两人将数数清,送走客人,平安心中暗松一口气。
对门的方氏围观了全程,对着平安笑得挤眉弄眼。她走上前嘀咕两句:“明明都有油水可捞,硬要在咱这穷苦人家上再刮一层皮。”
平安掂了掂手中铜子,听得这话,上扬的嘴角也逐渐下耷,除了与他们关系好高价进行勾兑的。
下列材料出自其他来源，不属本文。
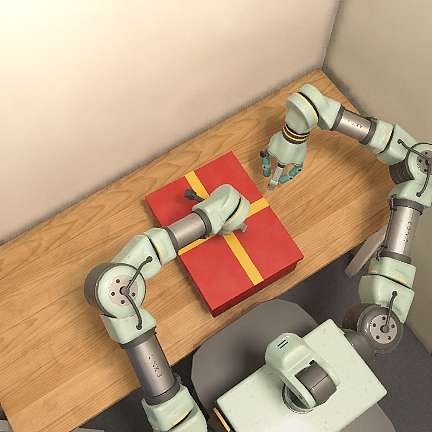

这市集里哪家卖菜的商户没被刮过?方娘子此言,不过是倾心吐胆,宣泄一番自己曾受的窝囊气罢了。
她亦随她叹了口气,旋即转身坐下歇息。
这会正是早上买菜高峰,歇不了多久,又有客来到。
这次来的,倒是个新客。
平安拢共见了她两回,今儿是第三回,却对她印象极其深刻。
无他,这位新开的许氏脚店的掌柜,对她实在过分热情,热情到,平安恨不得躲到隔壁避开她才好。
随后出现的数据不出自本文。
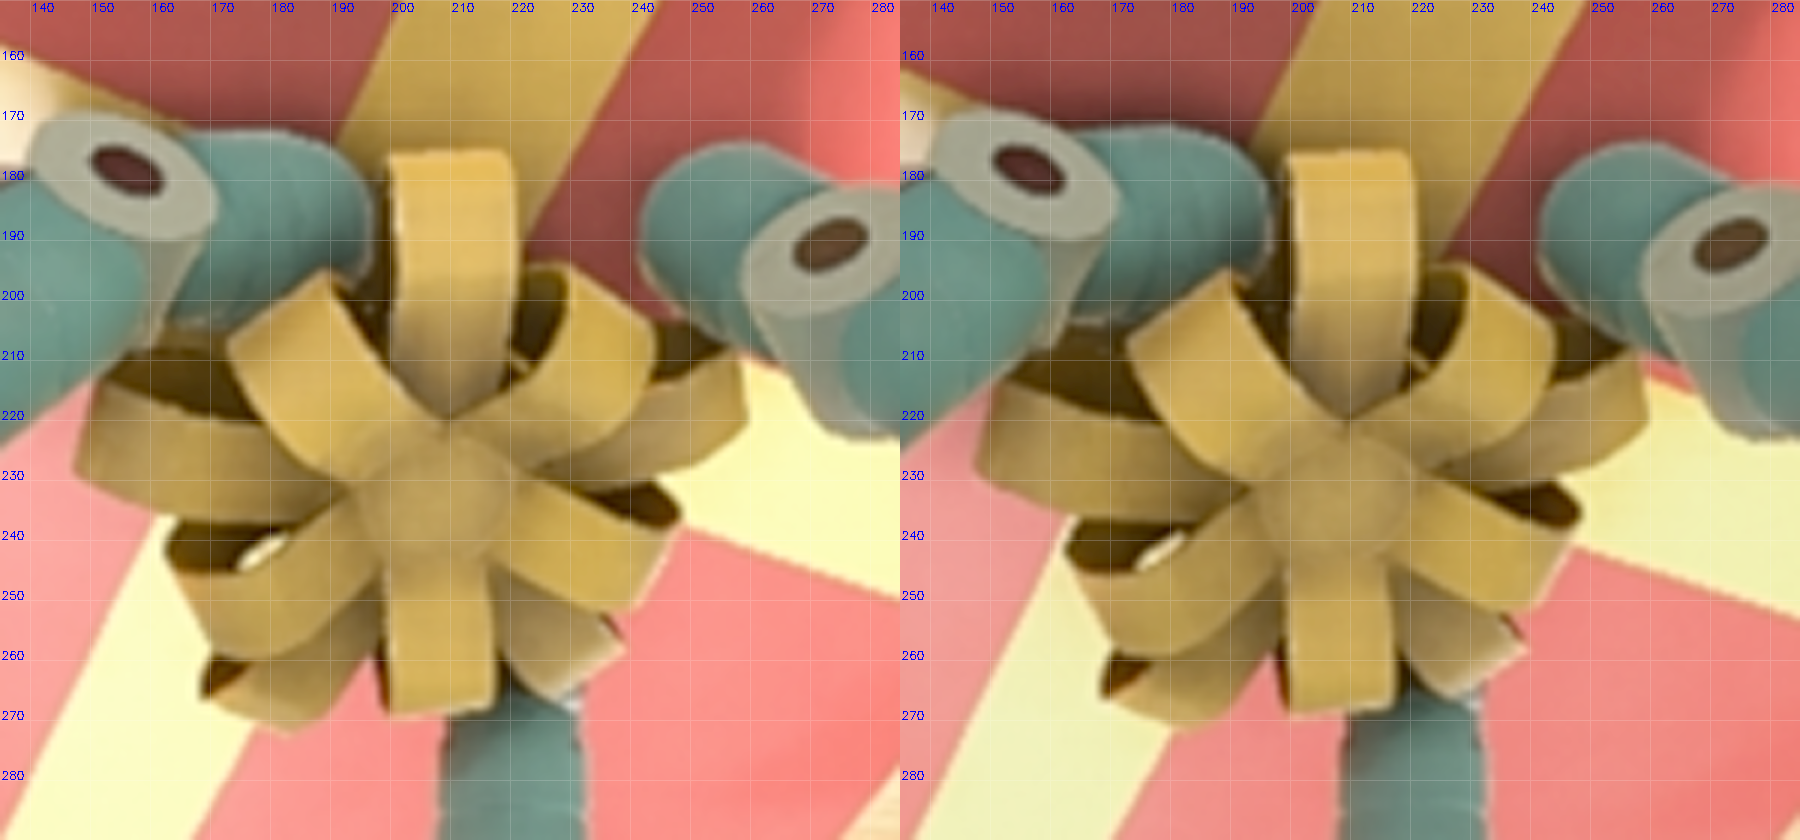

第一次见面,她待她还算正常,可自从知晓她尚未婚配后,这位许娘子就不时在她面前提及自家儿子。
“胡娘子,今儿生意兴隆呀!”那掌柜的笑意盈盈,一双美目直勾勾地盯着平安。
“托各位街坊邻居的照顾,生意还算勉强。”平安脊背发僵,脚下步伐却已不自觉朝前方走去。
“您今儿要来些什么?”
“嗐,客人要吃清蒸鲈鱼,给我来上一条中等的罢。”她一甩帕子,脸上仍是盈盈笑意,盯得平安脊背发寒。
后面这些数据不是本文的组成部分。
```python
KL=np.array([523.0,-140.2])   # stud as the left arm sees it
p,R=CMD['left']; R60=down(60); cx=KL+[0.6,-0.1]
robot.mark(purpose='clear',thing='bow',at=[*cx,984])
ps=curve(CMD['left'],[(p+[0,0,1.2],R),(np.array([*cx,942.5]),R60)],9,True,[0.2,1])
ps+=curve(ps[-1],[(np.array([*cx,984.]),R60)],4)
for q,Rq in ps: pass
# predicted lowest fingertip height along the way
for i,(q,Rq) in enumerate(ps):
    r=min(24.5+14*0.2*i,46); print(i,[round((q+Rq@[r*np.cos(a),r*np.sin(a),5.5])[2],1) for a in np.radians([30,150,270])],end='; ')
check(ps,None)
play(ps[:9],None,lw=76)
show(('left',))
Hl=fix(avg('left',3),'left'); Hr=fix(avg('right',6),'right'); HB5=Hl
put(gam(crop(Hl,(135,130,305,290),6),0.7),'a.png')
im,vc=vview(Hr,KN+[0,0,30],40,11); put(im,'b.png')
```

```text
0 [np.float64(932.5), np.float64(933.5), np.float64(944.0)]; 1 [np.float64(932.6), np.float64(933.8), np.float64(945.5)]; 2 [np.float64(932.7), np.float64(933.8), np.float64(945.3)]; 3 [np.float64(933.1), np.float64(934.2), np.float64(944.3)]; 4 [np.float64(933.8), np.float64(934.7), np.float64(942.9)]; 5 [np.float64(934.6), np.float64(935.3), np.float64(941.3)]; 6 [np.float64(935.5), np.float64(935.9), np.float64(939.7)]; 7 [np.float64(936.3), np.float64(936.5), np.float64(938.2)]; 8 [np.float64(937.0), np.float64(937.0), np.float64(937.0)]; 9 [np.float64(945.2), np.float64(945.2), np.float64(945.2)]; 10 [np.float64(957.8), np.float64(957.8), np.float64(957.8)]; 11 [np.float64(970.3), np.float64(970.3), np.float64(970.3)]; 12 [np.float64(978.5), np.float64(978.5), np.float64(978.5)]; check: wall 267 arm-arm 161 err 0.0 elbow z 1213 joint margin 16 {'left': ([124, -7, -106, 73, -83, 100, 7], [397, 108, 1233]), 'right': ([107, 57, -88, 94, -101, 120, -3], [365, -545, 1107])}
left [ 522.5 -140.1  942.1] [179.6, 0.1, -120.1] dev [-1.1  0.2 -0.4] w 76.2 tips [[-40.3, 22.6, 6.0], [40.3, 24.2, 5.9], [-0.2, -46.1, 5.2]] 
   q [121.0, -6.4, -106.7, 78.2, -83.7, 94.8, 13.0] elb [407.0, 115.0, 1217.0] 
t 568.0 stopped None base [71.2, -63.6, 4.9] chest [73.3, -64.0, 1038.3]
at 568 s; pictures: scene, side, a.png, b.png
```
她赶忙转身寻鱼,刚称完重,便听许娘子夸道:“胡娘子仙姿玉貌,可是咱们玉溪镇上的一枝花儿。”
来了,来了,果真又来了。
她哪算得上仙,她每日里不是穿蓝就是穿灰,多年的劳作早已将她肌肤晒黑,除去五官尚且算得上明艳外,其余的属实不值一提。